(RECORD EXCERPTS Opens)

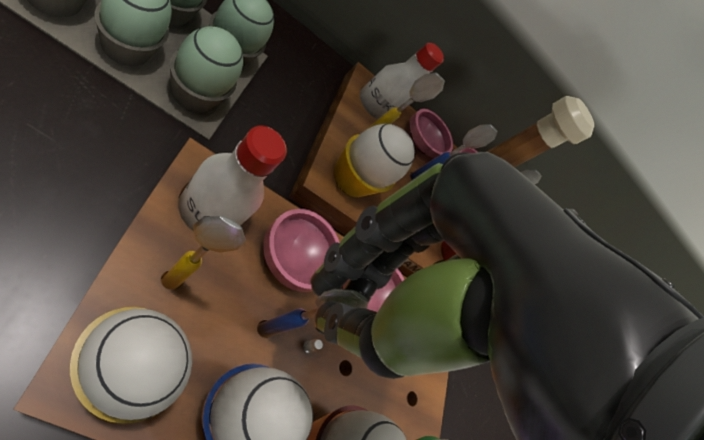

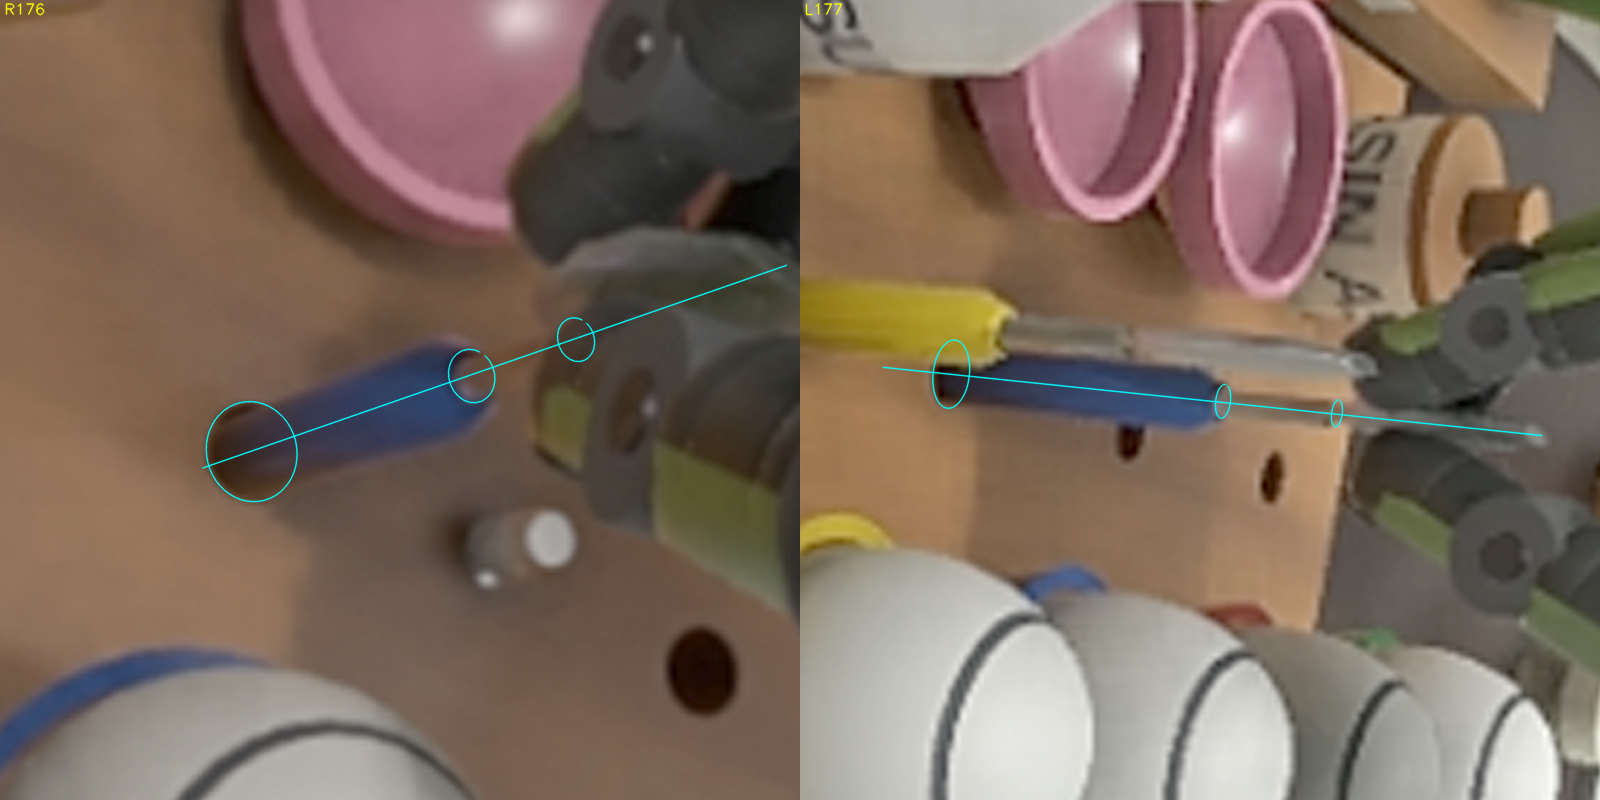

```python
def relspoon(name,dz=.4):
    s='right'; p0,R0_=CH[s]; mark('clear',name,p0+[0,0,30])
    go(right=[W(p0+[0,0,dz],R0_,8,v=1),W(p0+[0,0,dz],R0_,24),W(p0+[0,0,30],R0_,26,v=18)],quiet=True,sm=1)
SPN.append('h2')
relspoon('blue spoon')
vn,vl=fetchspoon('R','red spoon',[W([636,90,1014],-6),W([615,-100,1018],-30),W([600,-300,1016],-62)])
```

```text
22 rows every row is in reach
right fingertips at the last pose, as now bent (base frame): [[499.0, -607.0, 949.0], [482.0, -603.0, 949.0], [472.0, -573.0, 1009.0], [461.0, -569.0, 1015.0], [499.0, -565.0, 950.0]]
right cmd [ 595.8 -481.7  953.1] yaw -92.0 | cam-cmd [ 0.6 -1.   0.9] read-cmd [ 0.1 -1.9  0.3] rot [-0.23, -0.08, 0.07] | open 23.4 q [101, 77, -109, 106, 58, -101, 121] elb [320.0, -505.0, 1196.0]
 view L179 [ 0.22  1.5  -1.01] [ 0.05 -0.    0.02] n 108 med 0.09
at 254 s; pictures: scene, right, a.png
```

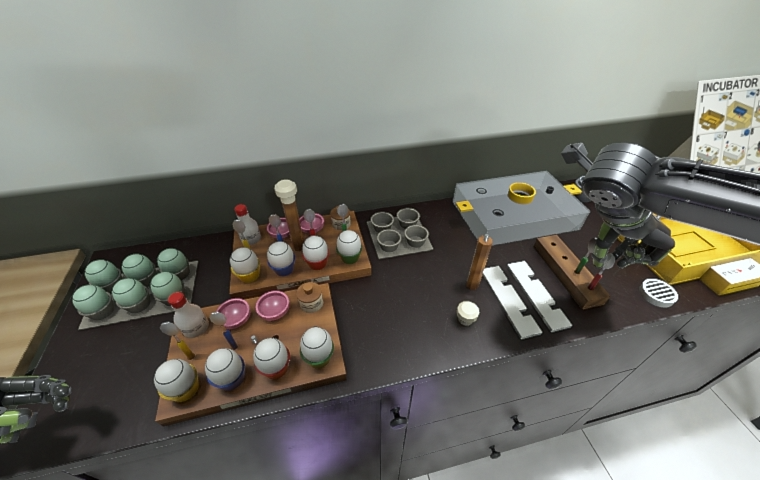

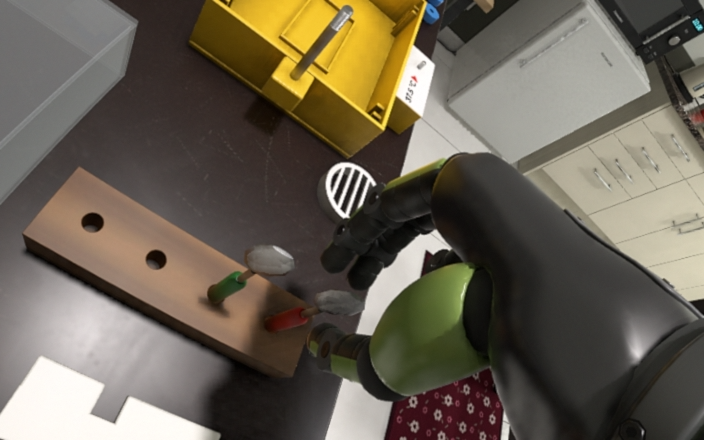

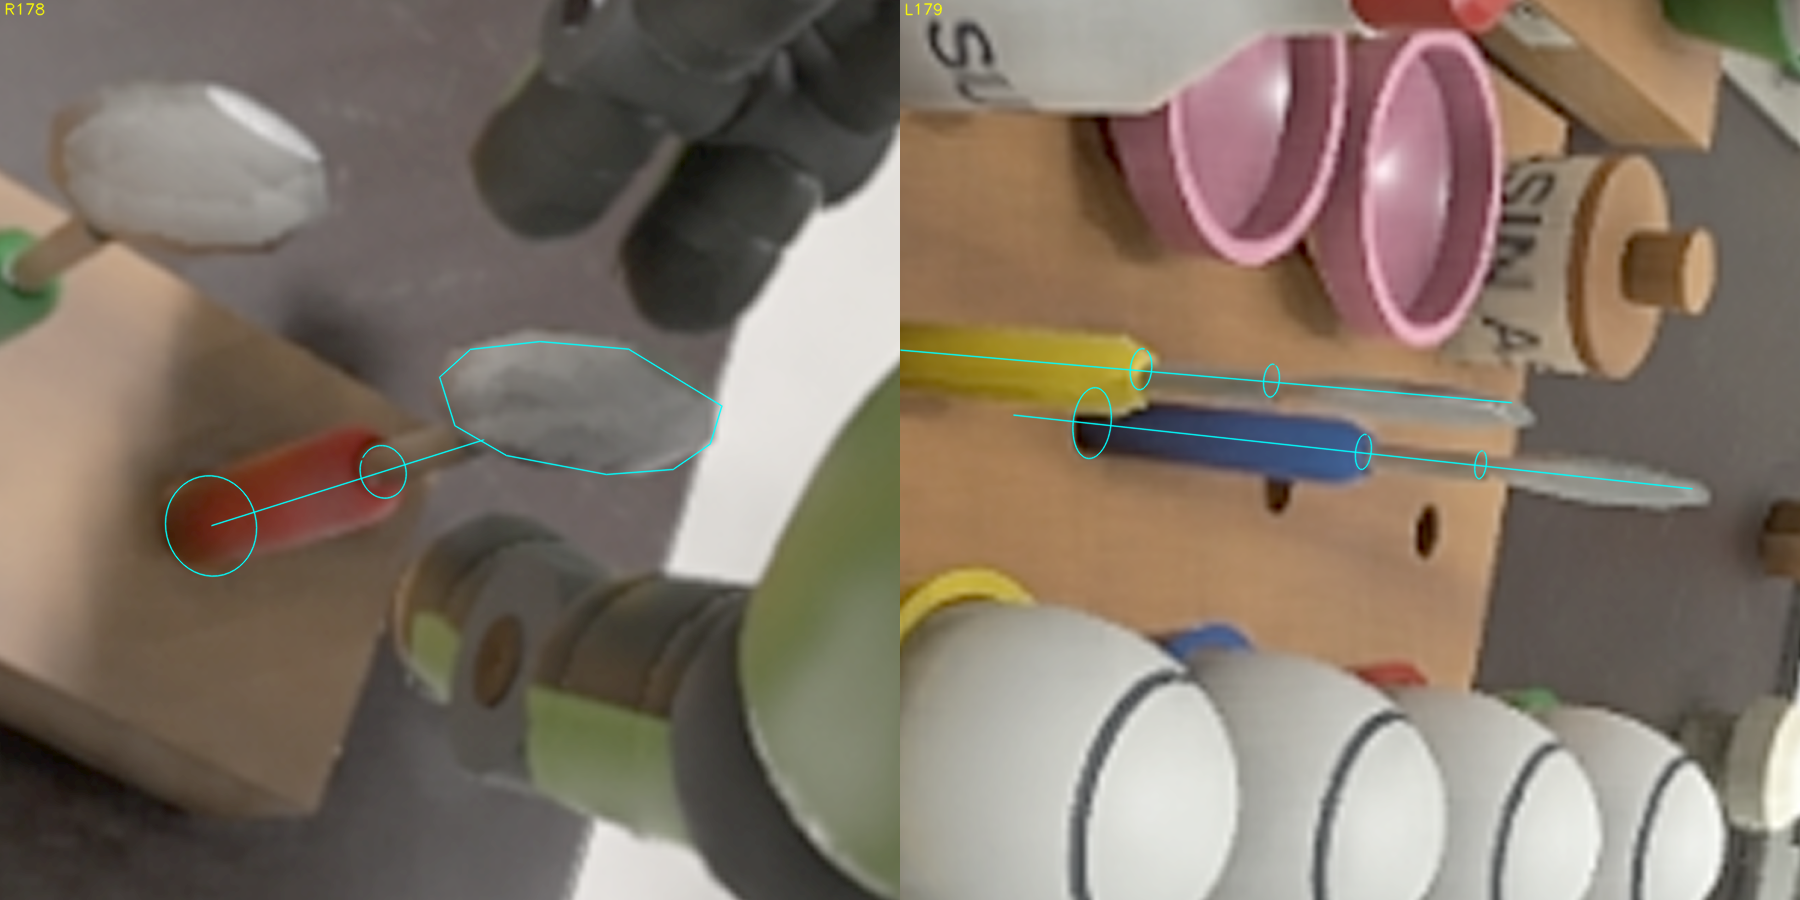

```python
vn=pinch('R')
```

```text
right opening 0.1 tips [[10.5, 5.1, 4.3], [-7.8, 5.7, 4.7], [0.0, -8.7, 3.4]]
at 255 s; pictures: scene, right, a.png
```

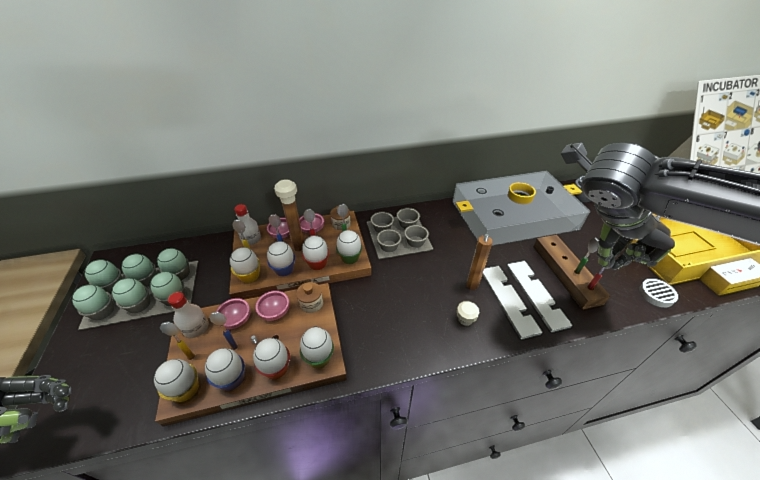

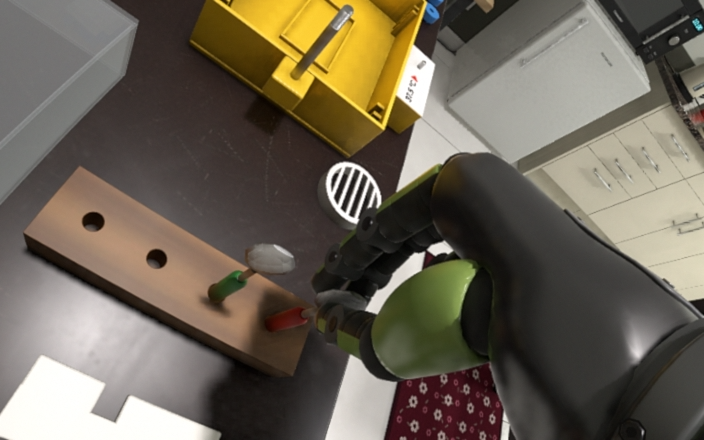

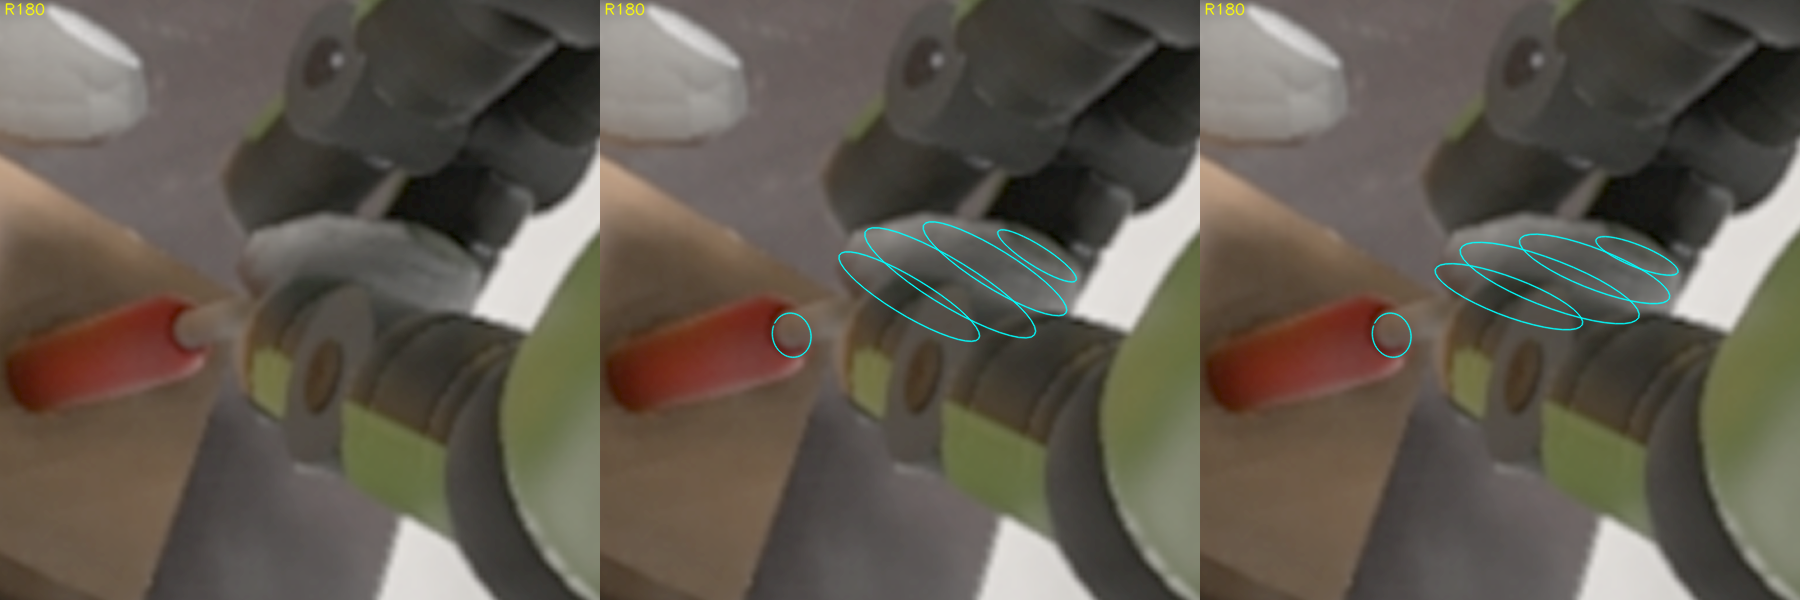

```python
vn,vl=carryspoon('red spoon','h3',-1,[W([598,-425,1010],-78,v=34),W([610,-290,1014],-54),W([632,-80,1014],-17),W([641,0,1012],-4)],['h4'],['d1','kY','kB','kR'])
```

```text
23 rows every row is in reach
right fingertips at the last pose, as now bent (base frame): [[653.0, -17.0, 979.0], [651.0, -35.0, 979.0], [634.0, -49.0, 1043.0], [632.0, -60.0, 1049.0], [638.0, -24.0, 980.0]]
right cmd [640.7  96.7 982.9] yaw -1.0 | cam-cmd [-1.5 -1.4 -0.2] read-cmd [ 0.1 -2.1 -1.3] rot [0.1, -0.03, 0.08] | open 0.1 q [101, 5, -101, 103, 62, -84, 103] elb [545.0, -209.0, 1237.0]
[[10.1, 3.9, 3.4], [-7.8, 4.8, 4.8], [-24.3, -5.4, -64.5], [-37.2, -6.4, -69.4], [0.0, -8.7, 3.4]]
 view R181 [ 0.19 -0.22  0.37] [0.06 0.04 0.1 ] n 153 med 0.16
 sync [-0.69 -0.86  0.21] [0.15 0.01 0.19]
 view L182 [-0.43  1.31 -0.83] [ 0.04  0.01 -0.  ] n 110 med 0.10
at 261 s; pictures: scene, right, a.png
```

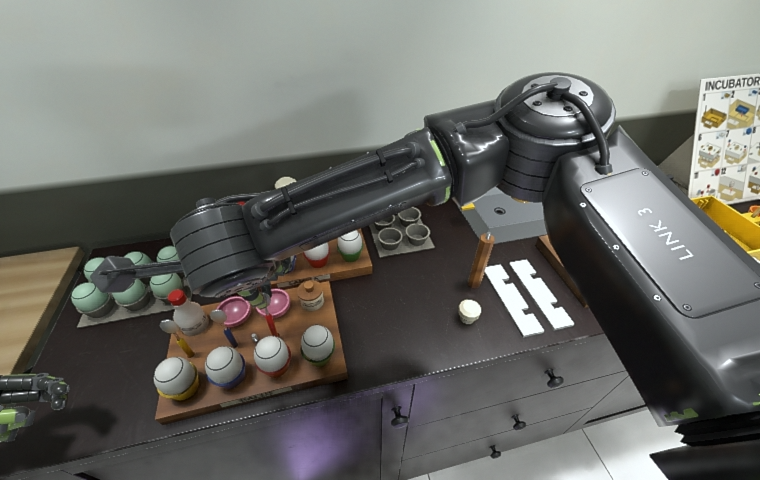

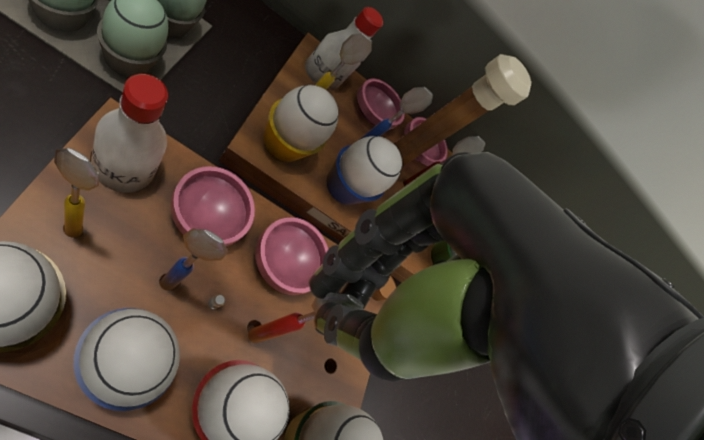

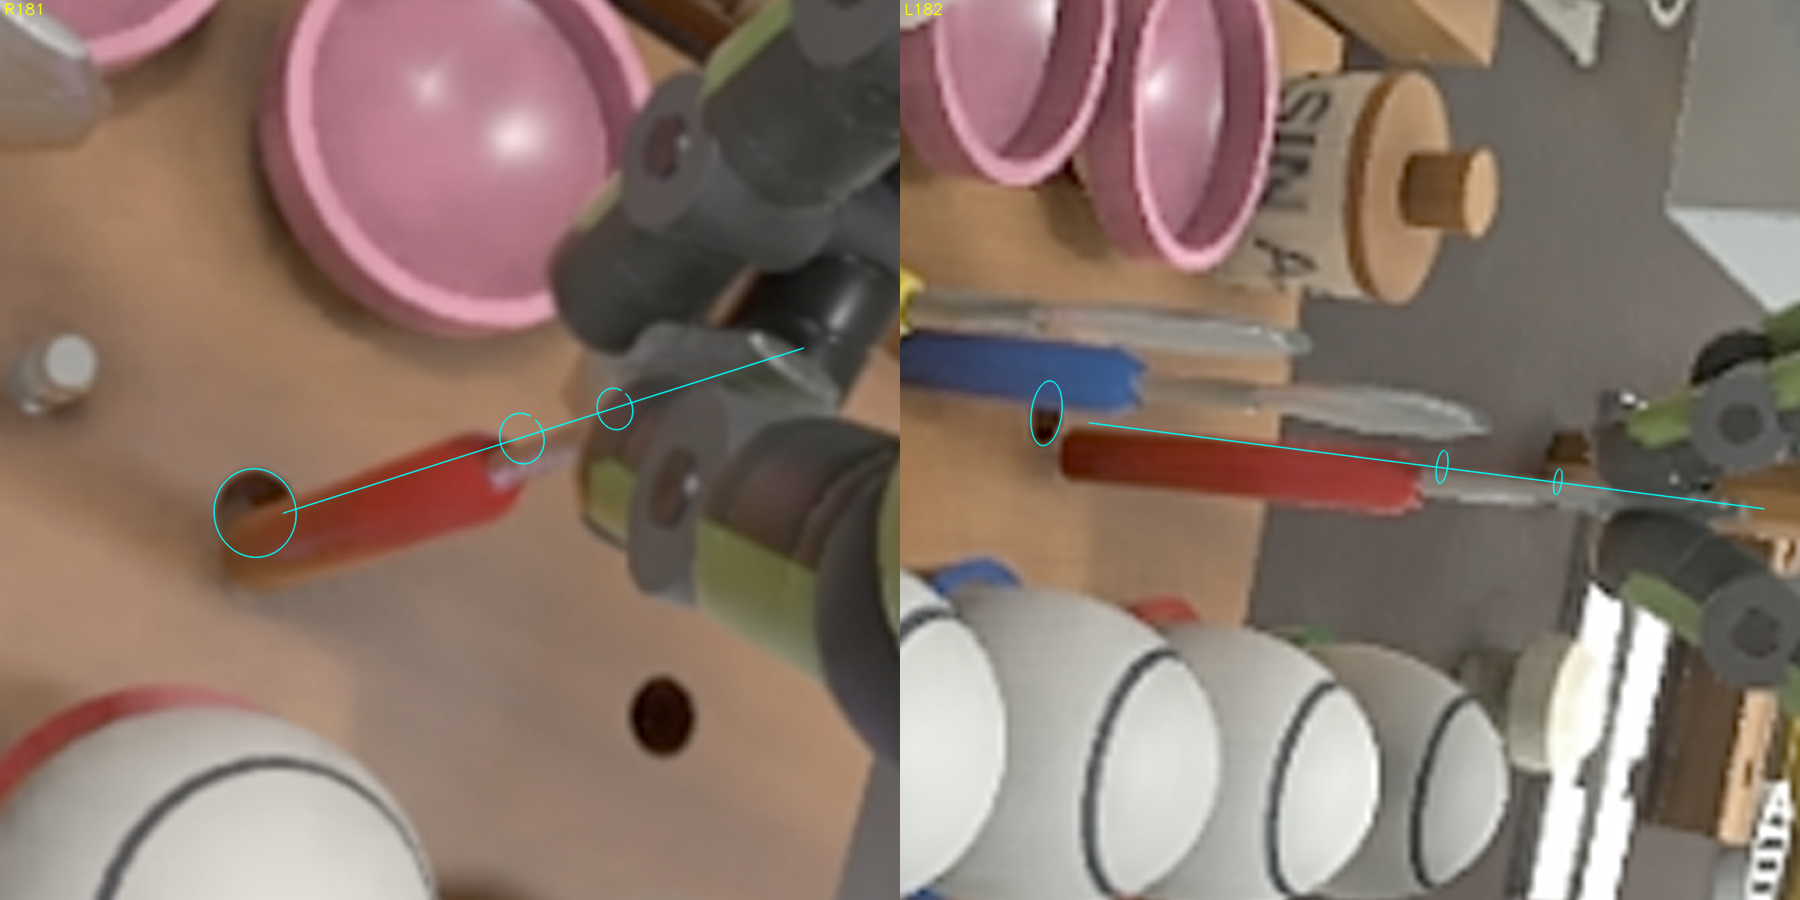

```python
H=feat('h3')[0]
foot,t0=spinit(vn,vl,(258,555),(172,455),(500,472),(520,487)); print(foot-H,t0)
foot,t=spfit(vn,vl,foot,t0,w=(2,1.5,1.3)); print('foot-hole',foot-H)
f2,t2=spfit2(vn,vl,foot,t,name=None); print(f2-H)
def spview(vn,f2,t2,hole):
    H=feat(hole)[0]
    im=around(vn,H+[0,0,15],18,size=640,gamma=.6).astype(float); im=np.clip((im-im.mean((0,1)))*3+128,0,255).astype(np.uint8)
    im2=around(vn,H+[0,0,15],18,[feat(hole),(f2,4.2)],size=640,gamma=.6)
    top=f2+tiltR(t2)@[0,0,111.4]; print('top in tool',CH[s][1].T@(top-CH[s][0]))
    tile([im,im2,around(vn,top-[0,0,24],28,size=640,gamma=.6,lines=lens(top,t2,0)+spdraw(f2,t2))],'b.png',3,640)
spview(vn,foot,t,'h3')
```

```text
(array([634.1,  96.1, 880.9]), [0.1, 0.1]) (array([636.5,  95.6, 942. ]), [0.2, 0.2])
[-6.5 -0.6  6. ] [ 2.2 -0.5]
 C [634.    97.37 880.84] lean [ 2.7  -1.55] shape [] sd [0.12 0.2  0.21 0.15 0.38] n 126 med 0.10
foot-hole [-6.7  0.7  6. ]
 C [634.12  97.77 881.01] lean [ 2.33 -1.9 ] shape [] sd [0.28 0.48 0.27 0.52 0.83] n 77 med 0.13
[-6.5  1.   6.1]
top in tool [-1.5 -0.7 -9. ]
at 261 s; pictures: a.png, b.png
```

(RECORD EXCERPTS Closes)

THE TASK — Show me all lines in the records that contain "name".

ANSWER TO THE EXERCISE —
def relspoon(name,dz=.4):
    s='right'; p0,R0_=CH[s]; mark('clear',name,p0+[0,0,30])
f2,t2=spfit2(vn,vl,foot,t,name=None); print(f2-H)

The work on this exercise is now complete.